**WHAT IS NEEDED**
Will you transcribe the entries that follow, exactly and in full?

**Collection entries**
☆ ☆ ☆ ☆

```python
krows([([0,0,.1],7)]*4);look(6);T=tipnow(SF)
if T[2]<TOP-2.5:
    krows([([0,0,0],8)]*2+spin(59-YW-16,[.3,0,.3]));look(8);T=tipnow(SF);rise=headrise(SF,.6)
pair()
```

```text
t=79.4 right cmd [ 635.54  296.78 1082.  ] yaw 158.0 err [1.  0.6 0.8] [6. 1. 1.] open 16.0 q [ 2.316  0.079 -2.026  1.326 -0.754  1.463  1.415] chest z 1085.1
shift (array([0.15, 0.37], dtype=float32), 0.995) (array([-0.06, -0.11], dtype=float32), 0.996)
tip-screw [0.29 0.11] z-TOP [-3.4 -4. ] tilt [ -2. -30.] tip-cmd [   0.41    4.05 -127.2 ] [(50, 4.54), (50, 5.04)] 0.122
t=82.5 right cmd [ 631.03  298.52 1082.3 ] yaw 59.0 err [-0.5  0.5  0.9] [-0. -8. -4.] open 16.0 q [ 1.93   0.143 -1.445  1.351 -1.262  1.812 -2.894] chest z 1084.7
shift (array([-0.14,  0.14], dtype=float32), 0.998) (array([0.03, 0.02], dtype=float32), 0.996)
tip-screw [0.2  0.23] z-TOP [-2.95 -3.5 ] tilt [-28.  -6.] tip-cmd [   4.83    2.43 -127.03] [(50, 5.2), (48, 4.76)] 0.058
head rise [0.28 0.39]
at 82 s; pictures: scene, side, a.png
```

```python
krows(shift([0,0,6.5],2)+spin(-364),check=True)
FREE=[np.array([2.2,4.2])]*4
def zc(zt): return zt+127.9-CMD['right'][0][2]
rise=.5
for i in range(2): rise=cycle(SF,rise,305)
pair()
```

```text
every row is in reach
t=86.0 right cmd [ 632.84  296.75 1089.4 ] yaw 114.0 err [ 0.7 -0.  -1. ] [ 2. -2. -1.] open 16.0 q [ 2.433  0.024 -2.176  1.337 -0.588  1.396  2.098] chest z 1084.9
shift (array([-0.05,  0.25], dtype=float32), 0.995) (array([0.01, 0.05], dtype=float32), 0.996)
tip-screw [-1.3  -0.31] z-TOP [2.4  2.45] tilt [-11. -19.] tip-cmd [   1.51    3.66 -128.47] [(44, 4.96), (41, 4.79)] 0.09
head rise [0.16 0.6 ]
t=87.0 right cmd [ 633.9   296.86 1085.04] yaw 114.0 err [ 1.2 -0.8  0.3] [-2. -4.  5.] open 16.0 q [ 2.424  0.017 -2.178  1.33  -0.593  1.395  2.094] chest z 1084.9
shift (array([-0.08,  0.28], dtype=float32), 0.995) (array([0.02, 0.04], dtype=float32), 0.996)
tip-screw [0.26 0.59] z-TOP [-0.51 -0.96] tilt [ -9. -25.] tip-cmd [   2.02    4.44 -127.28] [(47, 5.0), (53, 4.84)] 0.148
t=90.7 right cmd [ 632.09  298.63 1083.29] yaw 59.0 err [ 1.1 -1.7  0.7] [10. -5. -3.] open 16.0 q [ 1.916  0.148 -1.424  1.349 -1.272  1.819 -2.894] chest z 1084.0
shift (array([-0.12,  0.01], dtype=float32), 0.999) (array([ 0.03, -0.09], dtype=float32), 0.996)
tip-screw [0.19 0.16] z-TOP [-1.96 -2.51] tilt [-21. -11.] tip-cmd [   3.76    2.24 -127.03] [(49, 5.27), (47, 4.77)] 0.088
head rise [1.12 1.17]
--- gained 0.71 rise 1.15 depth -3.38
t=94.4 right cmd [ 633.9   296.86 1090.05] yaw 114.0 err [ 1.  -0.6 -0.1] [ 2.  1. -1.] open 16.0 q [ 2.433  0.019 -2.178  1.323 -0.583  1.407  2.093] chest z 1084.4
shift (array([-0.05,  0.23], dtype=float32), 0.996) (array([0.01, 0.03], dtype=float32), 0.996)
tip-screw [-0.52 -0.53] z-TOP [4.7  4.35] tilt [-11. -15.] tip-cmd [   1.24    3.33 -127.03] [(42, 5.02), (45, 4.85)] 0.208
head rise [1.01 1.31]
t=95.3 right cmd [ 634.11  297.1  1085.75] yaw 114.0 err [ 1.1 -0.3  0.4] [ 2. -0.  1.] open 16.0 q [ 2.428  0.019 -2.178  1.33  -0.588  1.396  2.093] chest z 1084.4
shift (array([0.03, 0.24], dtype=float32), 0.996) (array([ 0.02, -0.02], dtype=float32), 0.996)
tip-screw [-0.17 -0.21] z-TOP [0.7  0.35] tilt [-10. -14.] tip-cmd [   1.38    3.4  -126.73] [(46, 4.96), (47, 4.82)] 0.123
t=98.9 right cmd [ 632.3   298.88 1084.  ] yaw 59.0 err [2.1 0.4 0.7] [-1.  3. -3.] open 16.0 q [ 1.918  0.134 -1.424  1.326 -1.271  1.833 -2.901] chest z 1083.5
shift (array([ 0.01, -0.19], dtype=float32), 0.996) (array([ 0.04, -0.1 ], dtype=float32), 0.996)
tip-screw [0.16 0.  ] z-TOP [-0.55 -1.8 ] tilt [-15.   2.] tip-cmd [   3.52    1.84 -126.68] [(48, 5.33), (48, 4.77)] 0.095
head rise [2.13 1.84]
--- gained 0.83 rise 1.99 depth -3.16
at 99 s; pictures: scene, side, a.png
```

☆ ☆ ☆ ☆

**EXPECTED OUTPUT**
```python
krows([([0,0,.1],7)]*4);look(6);T=tipnow(SF)
if T[2]<TOP-2.5:
    krows([([0,0,0],8)]*2+spin(59-YW-16,[.3,0,.3]));look(8);T=tipnow(SF);rise=headrise(SF,.6)
pair()
```

```text
t=79.4 right cmd [ 635.54  296.78 1082.  ] yaw 158.0 err [1.  0.6 0.8] [6. 1. 1.] open 16.0 q [ 2.316  0.079 -2.026  1.326 -0.754  1.463  1.415] chest z 1085.1
shift (array([0.15, 0.37], dtype=float32), 0.995) (array([-0.06, -0.11], dtype=float32), 0.996)
tip-screw [0.29 0.11] z-TOP [-3.4 -4. ] tilt [ -2. -30.] tip-cmd [   0.41    4.05 -127.2 ] [(50, 4.54), (50, 5.04)] 0.122
t=82.5 right cmd [ 631.03  298.52 1082.3 ] yaw 59.0 err [-0.5  0.5  0.9] [-0. -8. -4.] open 16.0 q [ 1.93   0.143 -1.445  1.351 -1.262  1.812 -2.894] chest z 1084.7
shift (array([-0.14,  0.14], dtype=float32), 0.998) (array([0.03, 0.02], dtype=float32), 0.996)
tip-screw [0.2  0.23] z-TOP [-2.95 -3.5 ] tilt [-28.  -6.] tip-cmd [   4.83    2.43 -127.03] [(50, 5.2), (48, 4.76)] 0.058
head rise [0.28 0.39]
at 82 s; pictures: scene, side, a.png
```

```python
krows(shift([0,0,6.5],2)+spin(-364),check=True)
FREE=[np.array([2.2,4.2])]*4
def zc(zt): return zt+127.9-CMD['right'][0][2]
rise=.5
for i in range(2): rise=cycle(SF,rise,305)
pair()
```

```text
every row is in reach
t=86.0 right cmd [ 632.84  296.75 1089.4 ] yaw 114.0 err [ 0.7 -0.  -1. ] [ 2. -2. -1.] open 16.0 q [ 2.433  0.024 -2.176  1.337 -0.588  1.396  2.098] chest z 1084.9
shift (array([-0.05,  0.25], dtype=float32), 0.995) (array([0.01, 0.05], dtype=float32), 0.996)
tip-screw [-1.3  -0.31] z-TOP [2.4  2.45] tilt [-11. -19.] tip-cmd [   1.51    3.66 -128.47] [(44, 4.96), (41, 4.79)] 0.09
head rise [0.16 0.6 ]
t=87.0 right cmd [ 633.9   296.86 1085.04] yaw 114.0 err [ 1.2 -0.8  0.3] [-2. -4.  5.] open 16.0 q [ 2.424  0.017 -2.178  1.33  -0.593  1.395  2.094] chest z 1084.9
shift (array([-0.08,  0.28], dtype=float32), 0.995) (array([0.02, 0.04], dtype=float32), 0.996)
tip-screw [0.26 0.59] z-TOP [-0.51 -0.96] tilt [ -9. -25.] tip-cmd [   2.02    4.44 -127.28] [(47, 5.0), (53, 4.84)] 0.148
t=90.7 right cmd [ 632.09  298.63 1083.29] yaw 59.0 err [ 1.1 -1.7  0.7] [10. -5. -3.] open 16.0 q [ 1.916  0.148 -1.424  1.349 -1.272  1.819 -2.894] chest z 1084.0
shift (array([-0.12,  0.01], dtype=float32), 0.999) (array([ 0.03, -0.09], dtype=float32), 0.996)
tip-screw [0.19 0.16] z-TOP [-1.96 -2.51] tilt [-21. -11.] tip-cmd [   3.76    2.24 -127.03] [(49, 5.27), (47, 4.77)] 0.088
head rise [1.12 1.17]
--- gained 0.71 rise 1.15 depth -3.38
t=94.4 right cmd [ 633.9   296.86 1090.05] yaw 114.0 err [ 1.  -0.6 -0.1] [ 2.  1. -1.] open 16.0 q [ 2.433  0.019 -2.178  1.323 -0.583  1.407  2.093] chest z 1084.4
shift (array([-0.05,  0.23], dtype=float32), 0.996) (array([0.01, 0.03], dtype=float32), 0.996)
tip-screw [-0.52 -0.53] z-TOP [4.7  4.35] tilt [-11. -15.] tip-cmd [   1.24    3.33 -127.03] [(42, 5.02), (45, 4.85)] 0.208
head rise [1.01 1.31]
t=95.3 right cmd [ 634.11  297.1  1085.75] yaw 114.0 err [ 1.1 -0.3  0.4] [ 2. -0.  1.] open 16.0 q [ 2.428  0.019 -2.178  1.33  -0.588  1.396  2.093] chest z 1084.4
shift (array([0.03, 0.24], dtype=float32), 0.996) (array([ 0.02, -0.02], dtype=float32), 0.996)
tip-screw [-0.17 -0.21] z-TOP [0.7  0.35] tilt [-10. -14.] tip-cmd [   1.38    3.4  -126.73] [(46, 4.96), (47, 4.82)] 0.123
t=98.9 right cmd [ 632.3   298.88 1084.  ] yaw 59.0 err [2.1 0.4 0.7] [-1.  3. -3.] open 16.0 q [ 1.918  0.134 -1.424  1.326 -1.271  1.833 -2.901] chest z 1083.5
shift (array([ 0.01, -0.19], dtype=float32), 0.996) (array([ 0.04, -0.1 ], dtype=float32), 0.996)
tip-screw [0.16 0.  ] z-TOP [-0.55 -1.8 ] tilt [-15.   2.] tip-cmd [   3.52    1.84 -126.68] [(48, 5.33), (48, 4.77)] 0.095
head rise [2.13 1.84]
--- gained 0.83 rise 1.99 depth -3.16
at 99 s; pictures: scene, side, a.png
```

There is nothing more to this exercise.